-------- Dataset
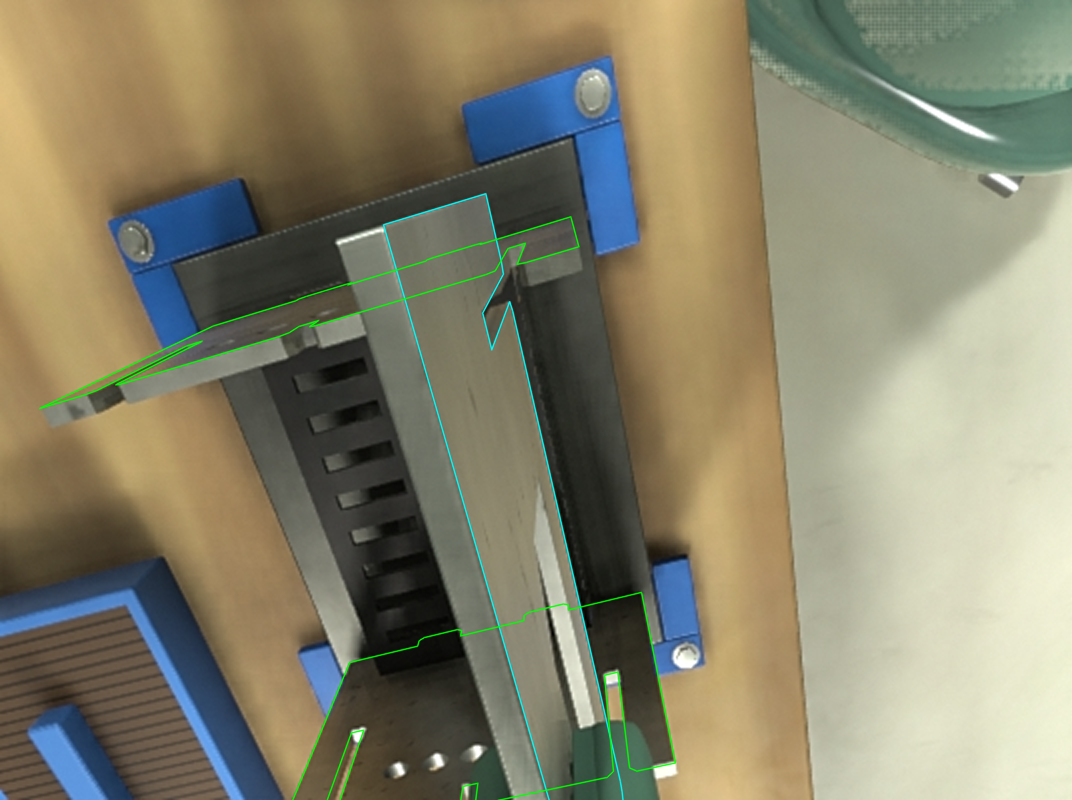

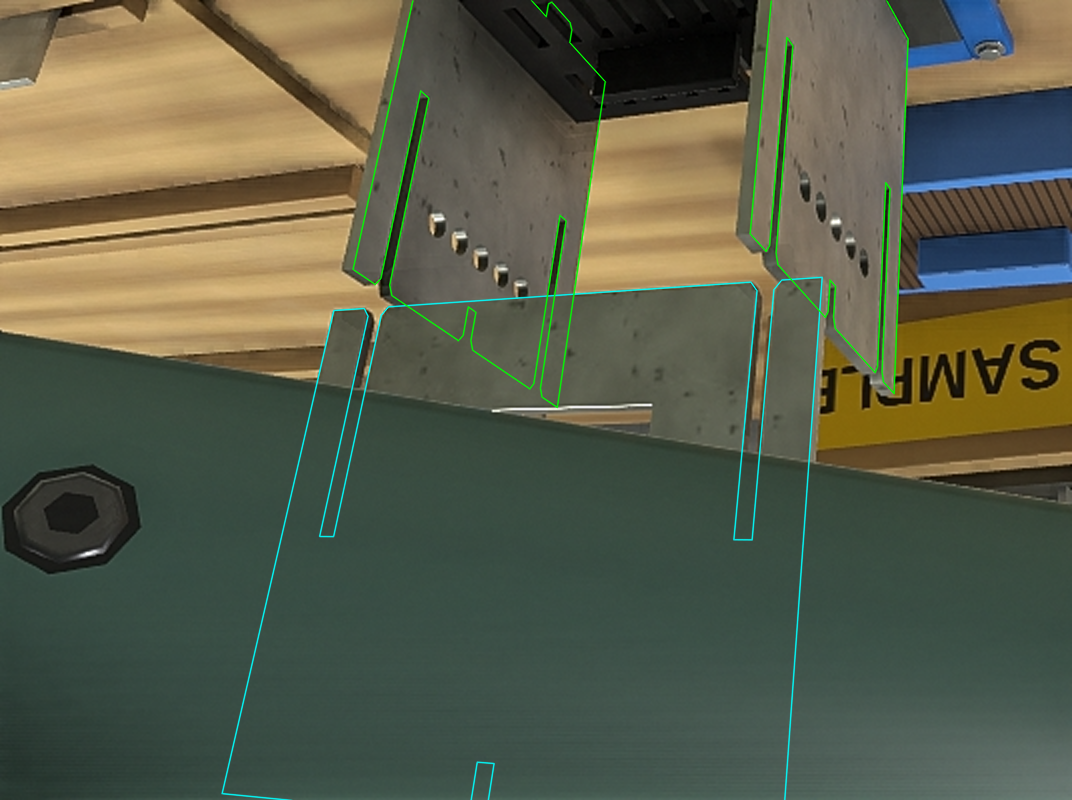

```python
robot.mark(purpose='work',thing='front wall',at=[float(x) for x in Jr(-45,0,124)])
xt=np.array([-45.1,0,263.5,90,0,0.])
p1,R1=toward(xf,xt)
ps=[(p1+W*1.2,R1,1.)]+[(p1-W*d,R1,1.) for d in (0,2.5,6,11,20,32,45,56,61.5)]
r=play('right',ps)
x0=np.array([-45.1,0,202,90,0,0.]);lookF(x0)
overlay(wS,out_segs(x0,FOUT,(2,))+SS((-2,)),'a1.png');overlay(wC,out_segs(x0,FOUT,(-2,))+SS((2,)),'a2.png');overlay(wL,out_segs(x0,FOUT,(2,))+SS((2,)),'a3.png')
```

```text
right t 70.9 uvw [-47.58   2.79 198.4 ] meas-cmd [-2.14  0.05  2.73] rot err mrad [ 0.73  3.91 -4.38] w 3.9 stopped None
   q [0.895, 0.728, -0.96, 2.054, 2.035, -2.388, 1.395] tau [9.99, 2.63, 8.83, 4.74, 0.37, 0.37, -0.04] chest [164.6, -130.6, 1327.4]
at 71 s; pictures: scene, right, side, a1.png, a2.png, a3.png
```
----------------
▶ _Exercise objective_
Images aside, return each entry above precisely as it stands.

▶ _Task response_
```python
robot.mark(purpose='work',thing='front wall',at=[float(x) for x in Jr(-45,0,124)])
xt=np.array([-45.1,0,263.5,90,0,0.])
p1,R1=toward(xf,xt)
ps=[(p1+W*1.2,R1,1.)]+[(p1-W*d,R1,1.) for d in (0,2.5,6,11,20,32,45,56,61.5)]
r=play('right',ps)
x0=np.array([-45.1,0,202,90,0,0.]);lookF(x0)
overlay(wS,out_segs(x0,FOUT,(2,))+SS((-2,)),'a1.png');overlay(wC,out_segs(x0,FOUT,(-2,))+SS((2,)),'a2.png');overlay(wL,out_segs(x0,FOUT,(2,))+SS((2,)),'a3.png')
```

```text
right t 70.9 uvw [-47.58   2.79 198.4 ] meas-cmd [-2.14  0.05  2.73] rot err mrad [ 0.73  3.91 -4.38] w 3.9 stopped None
   q [0.895, 0.728, -0.96, 2.054, 2.035, -2.388, 1.395] tau [9.99, 2.63, 8.83, 4.74, 0.37, 0.37, -0.04] chest [164.6, -130.6, 1327.4]
at 71 s; pictures: scene, right, side, a1.png, a2.png, a3.png
```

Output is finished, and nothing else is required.